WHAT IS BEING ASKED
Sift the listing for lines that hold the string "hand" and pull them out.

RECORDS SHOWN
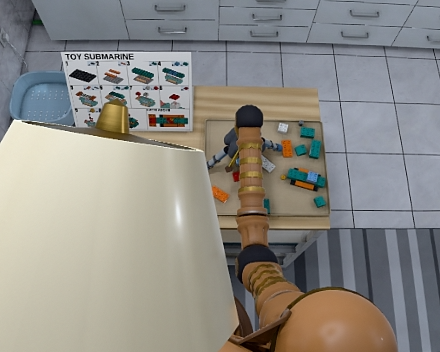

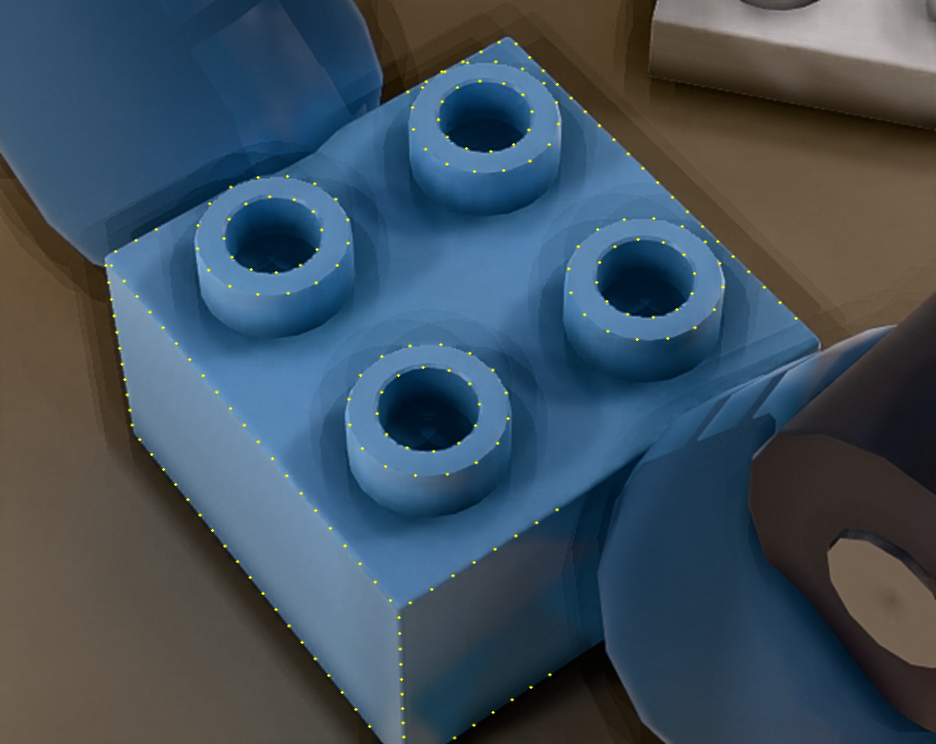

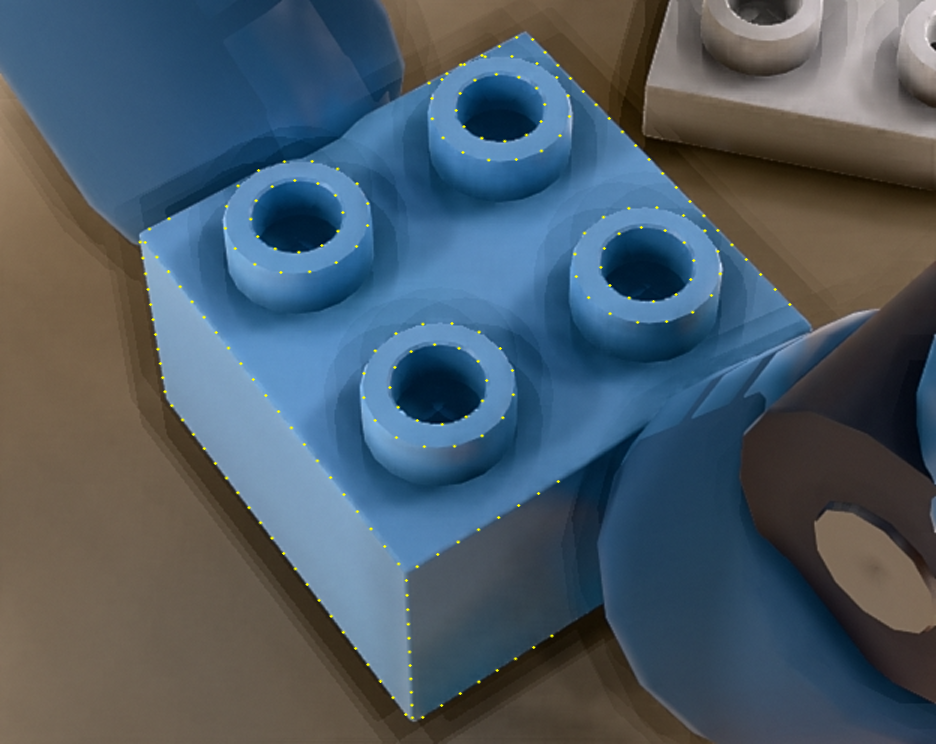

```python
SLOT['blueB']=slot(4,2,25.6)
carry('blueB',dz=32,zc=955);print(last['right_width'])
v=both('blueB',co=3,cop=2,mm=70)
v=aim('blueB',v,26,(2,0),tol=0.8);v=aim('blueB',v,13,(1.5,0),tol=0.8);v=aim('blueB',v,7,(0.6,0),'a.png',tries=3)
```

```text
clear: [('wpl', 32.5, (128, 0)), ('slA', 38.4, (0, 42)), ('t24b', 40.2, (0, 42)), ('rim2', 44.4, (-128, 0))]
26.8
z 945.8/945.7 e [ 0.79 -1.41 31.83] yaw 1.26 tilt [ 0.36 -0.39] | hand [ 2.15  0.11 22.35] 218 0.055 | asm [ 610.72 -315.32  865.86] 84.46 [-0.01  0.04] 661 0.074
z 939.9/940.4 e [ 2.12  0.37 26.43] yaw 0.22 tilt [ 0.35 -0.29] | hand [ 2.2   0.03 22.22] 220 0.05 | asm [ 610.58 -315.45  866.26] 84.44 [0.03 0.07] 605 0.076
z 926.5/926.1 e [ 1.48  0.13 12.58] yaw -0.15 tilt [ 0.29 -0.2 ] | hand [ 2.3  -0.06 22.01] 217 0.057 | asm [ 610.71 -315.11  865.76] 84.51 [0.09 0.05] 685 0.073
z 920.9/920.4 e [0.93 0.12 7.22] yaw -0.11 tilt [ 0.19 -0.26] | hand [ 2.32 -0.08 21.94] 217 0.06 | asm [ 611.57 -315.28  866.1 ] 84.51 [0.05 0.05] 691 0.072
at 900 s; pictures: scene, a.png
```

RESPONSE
z 945.8/945.7 e [ 0.79 -1.41 31.83] yaw 1.26 tilt [ 0.36 -0.39] | hand [ 2.15  0.11 22.35] 218 0.055 | asm [ 610.72 -315.32  865.86] 84.46 [-0.01  0.04] 661 0.074
z 939.9/940.4 e [ 2.12  0.37 26.43] yaw 0.22 tilt [ 0.35 -0.29] | hand [ 2.2   0.03 22.22] 220 0.05 | asm [ 610.58 -315.45  866.26] 84.44 [0.03 0.07] 605 0.076
z 926.5/926.1 e [ 1.48  0.13 12.58] yaw -0.15 tilt [ 0.29 -0.2 ] | hand [ 2.3  -0.06 22.01] 217 0.057 | asm [ 610.71 -315.11  865.76] 84.51 [0.09 0.05] 685 0.073
z 920.9/920.4 e [0.93 0.12 7.22] yaw -0.11 tilt [ 0.19 -0.26] | hand [ 2.32 -0.08 21.94] 217 0.06 | asm [ 611.57 -315.28  866.1 ] 84.51 [0.05 0.05] 691 0.072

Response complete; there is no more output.